Die Kläger sind der Ansicht, die Widerrufsbelehrung im Darlehensvertrag vom 25.11.2005 entspreche nicht dem Deutlichkeit des § 355 Abs. 2 S. 1 BGB, noch stimme sie mit der Musterwiderrufsbelehrung überein, so dass sie zum Widerruf und zur Rückabwicklung berechtigt seien. Die Kläger sind der Auffassung, ihnen stehe nach Widerruf einer Nutzungsentschädigung i.H.v. 9.343,17 EUR zu sowie eine Vorfälligkeitsentschädigung von Euro 415,83 für die Tilgung durch die Lebensversicherung. Für die Berechnung der Nutzungsentschädigung legen die Kläger den in dem Darlehensvertrag vereinbarten Nominalzinssatz zwischen dem 1. Januar 2006 und dem 31. Mai 2015 und eine jährliche Zahlung der Kläger auf das Darlehen i.H.v. 5300 EUR zu Grunde. Die Kläger sind der Ansicht, nach der von ihnen im Schriftsatz vom 30.7.2015 erklärten Aufrechnung gegen die Forderung der Beklagten auf einen Sollsaldo von 82.975 EUR im Zeitpunkt der Widerrufserklärung, stehe der Beklagten nur noch eine Forderung i.H.v. 73.216,00 EUR gegen die Kläger zu.

Die Kläger beantragen,

1.

a) die Beklagte zu verurteilen, die Freigabe der Grundschuld in Höhe von € 111.46 1,62 lastend auf dem Grundstück L-Straße, G, eingetragen im Grundbuch von G, Bl. ... und ..., in Abt. III, lfd. Nr. 3, Zug um Zug gegen die Rückzahlung des aktuellen Darlehensbetrages aus dem Darlehen mit der Nr. "Y#/"Y - Pt insgesamt in Höhe von € 73.216,00 zu erteilen;

b) die Beklagte zu verurteilen, an die Klägern außergerichtliche Anwaltskosten in Höhe von € 1.361,84 zu zahlen;

2.

festzustellen, dass sich die Beklagte im Verzug befindet.

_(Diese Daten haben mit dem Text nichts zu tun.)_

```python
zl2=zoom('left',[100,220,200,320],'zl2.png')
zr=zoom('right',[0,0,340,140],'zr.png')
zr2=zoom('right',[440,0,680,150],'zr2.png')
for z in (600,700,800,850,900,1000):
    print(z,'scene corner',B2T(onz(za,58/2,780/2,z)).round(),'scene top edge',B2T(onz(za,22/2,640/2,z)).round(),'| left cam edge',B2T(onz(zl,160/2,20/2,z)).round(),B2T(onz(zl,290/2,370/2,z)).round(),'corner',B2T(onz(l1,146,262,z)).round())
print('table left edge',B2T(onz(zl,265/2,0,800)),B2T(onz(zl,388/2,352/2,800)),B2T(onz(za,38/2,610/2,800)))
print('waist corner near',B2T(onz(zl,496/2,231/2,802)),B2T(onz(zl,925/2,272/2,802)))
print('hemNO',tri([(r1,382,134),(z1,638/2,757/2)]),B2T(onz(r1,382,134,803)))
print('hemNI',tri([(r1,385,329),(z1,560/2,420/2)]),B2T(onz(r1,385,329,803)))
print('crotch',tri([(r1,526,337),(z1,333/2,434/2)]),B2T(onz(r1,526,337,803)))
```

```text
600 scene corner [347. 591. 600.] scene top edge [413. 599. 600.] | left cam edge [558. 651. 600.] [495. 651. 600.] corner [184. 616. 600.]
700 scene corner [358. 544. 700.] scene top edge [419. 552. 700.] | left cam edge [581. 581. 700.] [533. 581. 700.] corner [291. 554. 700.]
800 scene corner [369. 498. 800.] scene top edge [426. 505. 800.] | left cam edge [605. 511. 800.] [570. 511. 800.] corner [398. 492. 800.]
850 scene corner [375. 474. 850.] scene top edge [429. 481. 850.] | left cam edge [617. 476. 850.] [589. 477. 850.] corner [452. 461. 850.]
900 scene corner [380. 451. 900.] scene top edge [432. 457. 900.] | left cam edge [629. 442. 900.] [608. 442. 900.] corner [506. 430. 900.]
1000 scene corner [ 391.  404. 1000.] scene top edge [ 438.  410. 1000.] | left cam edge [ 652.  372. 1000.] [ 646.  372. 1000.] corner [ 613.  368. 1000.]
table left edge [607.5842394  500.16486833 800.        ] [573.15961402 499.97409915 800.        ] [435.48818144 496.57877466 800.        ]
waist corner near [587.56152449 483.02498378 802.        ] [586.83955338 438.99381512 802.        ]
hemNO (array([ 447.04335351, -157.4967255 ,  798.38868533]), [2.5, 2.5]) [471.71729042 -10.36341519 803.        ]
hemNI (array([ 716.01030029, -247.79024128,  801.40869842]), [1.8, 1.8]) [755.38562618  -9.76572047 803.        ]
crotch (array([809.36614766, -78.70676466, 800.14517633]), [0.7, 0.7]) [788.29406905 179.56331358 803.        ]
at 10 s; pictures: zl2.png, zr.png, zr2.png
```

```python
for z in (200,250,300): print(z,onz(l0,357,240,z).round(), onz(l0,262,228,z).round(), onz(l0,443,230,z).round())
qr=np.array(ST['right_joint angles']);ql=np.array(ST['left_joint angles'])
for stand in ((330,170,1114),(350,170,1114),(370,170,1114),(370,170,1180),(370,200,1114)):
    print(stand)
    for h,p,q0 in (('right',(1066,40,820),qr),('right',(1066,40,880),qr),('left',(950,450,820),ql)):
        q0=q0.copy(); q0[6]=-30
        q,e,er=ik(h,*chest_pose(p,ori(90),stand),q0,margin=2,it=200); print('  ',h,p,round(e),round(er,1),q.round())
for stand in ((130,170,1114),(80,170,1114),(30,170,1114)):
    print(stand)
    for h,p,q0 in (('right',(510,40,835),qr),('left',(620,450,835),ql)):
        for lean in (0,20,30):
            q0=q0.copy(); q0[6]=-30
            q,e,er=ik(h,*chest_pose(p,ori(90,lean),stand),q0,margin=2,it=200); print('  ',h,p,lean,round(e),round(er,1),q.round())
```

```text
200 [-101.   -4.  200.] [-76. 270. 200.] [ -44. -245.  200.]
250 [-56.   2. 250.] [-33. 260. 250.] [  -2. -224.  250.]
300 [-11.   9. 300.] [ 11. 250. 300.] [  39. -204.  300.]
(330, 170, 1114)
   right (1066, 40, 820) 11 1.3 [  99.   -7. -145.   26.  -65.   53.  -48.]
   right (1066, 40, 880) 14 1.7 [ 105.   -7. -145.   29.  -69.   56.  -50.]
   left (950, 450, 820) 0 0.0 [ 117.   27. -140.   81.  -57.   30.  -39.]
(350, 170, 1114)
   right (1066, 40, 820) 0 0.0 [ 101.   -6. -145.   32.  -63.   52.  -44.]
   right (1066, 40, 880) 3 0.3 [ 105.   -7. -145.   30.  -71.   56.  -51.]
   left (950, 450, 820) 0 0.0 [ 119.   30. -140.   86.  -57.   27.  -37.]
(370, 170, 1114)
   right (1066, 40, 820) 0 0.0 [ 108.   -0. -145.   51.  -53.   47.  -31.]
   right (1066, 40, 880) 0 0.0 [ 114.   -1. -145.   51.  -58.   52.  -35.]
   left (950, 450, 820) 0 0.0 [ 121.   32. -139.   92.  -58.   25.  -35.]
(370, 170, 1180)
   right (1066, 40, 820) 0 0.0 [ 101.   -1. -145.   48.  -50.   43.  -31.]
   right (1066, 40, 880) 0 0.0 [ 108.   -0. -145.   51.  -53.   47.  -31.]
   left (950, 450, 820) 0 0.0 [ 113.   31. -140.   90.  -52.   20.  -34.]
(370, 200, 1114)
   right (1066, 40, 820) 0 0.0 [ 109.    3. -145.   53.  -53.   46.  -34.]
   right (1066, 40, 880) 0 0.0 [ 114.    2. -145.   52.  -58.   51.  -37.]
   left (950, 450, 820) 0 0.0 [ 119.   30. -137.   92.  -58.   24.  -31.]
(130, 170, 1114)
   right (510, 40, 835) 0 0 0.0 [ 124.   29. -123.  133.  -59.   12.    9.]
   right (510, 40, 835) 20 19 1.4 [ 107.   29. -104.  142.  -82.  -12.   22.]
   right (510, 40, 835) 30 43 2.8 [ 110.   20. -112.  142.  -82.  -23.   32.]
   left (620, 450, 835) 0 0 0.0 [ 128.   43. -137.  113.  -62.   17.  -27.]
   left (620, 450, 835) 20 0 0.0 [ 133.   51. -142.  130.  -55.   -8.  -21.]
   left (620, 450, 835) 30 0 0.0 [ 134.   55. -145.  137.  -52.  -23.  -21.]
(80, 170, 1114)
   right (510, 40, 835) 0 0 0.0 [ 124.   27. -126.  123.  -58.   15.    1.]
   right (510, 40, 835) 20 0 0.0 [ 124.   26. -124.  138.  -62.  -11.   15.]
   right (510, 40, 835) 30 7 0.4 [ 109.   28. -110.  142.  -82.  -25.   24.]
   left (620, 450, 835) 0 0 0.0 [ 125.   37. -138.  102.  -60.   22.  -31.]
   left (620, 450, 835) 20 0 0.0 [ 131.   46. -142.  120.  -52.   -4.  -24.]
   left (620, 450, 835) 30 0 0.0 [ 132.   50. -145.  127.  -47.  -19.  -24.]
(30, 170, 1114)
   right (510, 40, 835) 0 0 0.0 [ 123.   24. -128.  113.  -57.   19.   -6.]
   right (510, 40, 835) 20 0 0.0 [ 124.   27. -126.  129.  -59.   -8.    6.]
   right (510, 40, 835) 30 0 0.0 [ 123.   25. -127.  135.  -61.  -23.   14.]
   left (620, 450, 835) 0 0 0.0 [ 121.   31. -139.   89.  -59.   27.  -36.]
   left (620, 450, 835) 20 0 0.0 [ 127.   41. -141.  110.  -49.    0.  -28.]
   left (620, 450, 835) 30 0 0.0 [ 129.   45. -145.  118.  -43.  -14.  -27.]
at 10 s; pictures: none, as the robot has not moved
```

Die Beklagte beantragt, die Klage abzuweisen,

sowie hilfswiderklagend,

die Kläger als Gesamtschuldner zu verurteilen, an die Beklagte 83.18 3,07 EUR nebst fünf Prozentpunkten über dem Basiszinssatz hieraus jährlich seit dem 15.03.2015 zu zahlen.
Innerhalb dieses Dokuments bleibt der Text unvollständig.